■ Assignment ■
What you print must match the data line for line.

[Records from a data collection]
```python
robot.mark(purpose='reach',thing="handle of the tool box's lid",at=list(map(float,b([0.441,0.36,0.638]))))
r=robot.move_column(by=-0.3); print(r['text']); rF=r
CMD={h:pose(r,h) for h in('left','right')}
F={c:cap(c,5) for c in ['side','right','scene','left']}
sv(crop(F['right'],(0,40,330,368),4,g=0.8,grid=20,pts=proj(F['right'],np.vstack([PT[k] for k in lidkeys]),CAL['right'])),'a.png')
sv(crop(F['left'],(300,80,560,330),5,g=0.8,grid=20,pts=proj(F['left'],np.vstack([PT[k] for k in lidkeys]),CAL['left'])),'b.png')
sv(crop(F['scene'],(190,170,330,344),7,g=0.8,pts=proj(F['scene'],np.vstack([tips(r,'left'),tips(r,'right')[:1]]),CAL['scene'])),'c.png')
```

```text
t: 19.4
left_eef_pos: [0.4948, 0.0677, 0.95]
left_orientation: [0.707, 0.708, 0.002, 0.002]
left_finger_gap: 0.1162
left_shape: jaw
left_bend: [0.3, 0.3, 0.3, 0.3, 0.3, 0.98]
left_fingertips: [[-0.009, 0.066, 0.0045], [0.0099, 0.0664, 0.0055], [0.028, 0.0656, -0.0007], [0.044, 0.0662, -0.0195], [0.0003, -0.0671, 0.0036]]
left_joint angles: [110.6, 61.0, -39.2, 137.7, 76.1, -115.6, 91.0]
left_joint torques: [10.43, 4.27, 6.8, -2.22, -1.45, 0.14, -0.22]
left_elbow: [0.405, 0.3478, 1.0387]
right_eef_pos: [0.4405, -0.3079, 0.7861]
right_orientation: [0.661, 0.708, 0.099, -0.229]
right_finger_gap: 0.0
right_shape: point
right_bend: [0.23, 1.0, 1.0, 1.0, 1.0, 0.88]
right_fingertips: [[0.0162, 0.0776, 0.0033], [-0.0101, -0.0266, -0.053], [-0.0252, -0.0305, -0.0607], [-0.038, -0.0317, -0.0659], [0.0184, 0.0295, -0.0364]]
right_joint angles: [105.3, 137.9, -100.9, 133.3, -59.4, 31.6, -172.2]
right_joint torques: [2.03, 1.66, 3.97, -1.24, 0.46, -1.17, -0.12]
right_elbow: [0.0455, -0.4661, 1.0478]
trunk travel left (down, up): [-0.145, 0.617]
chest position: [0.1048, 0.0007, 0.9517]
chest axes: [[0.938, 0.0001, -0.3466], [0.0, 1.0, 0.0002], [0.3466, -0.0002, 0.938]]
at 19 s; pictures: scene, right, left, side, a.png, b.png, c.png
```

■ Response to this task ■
```python
robot.mark(purpose='reach',thing="handle of the tool box's lid",at=list(map(float,b([0.441,0.36,0.638]))))
r=robot.move_column(by=-0.3); print(r['text']); rF=r
CMD={h:pose(r,h) for h in('left','right')}
F={c:cap(c,5) for c in ['side','right','scene','left']}
sv(crop(F['right'],(0,40,330,368),4,g=0.8,grid=20,pts=proj(F['right'],np.vstack([PT[k] for k in lidkeys]),CAL['right'])),'a.png')
sv(crop(F['left'],(300,80,560,330),5,g=0.8,grid=20,pts=proj(F['left'],np.vstack([PT[k] for k in lidkeys]),CAL['left'])),'b.png')
sv(crop(F['scene'],(190,170,330,344),7,g=0.8,pts=proj(F['scene'],np.vstack([tips(r,'left'),tips(r,'right')[:1]]),CAL['scene'])),'c.png')
```

```text
t: 19.4
left_eef_pos: [0.4948, 0.0677, 0.95]
left_orientation: [0.707, 0.708, 0.002, 0.002]
left_finger_gap: 0.1162
left_shape: jaw
left_bend: [0.3, 0.3, 0.3, 0.3, 0.3, 0.98]
left_fingertips: [[-0.009, 0.066, 0.0045], [0.0099, 0.0664, 0.0055], [0.028, 0.0656, -0.0007], [0.044, 0.0662, -0.0195], [0.0003, -0.0671, 0.0036]]
left_joint angles: [110.6, 61.0, -39.2, 137.7, 76.1, -115.6, 91.0]
left_joint torques: [10.43, 4.27, 6.8, -2.22, -1.45, 0.14, -0.22]
left_elbow: [0.405, 0.3478, 1.0387]
right_eef_pos: [0.4405, -0.3079, 0.7861]
right_orientation: [0.661, 0.708, 0.099, -0.229]
right_finger_gap: 0.0
right_shape: point
right_bend: [0.23, 1.0, 1.0, 1.0, 1.0, 0.88]
right_fingertips: [[0.0162, 0.0776, 0.0033], [-0.0101, -0.0266, -0.053], [-0.0252, -0.0305, -0.0607], [-0.038, -0.0317, -0.0659], [0.0184, 0.0295, -0.0364]]
right_joint angles: [105.3, 137.9, -100.9, 133.3, -59.4, 31.6, -172.2]
right_joint torques: [2.03, 1.66, 3.97, -1.24, 0.46, -1.17, -0.12]
right_elbow: [0.0455, -0.4661, 1.0478]
trunk travel left (down, up): [-0.145, 0.617]
chest position: [0.1048, 0.0007, 0.9517]
chest axes: [[0.938, 0.0001, -0.3466], [0.0, 1.0, 0.0002], [0.3466, -0.0002, 0.938]]
at 19 s; pictures: scene, right, left, side, a.png, b.png, c.png
```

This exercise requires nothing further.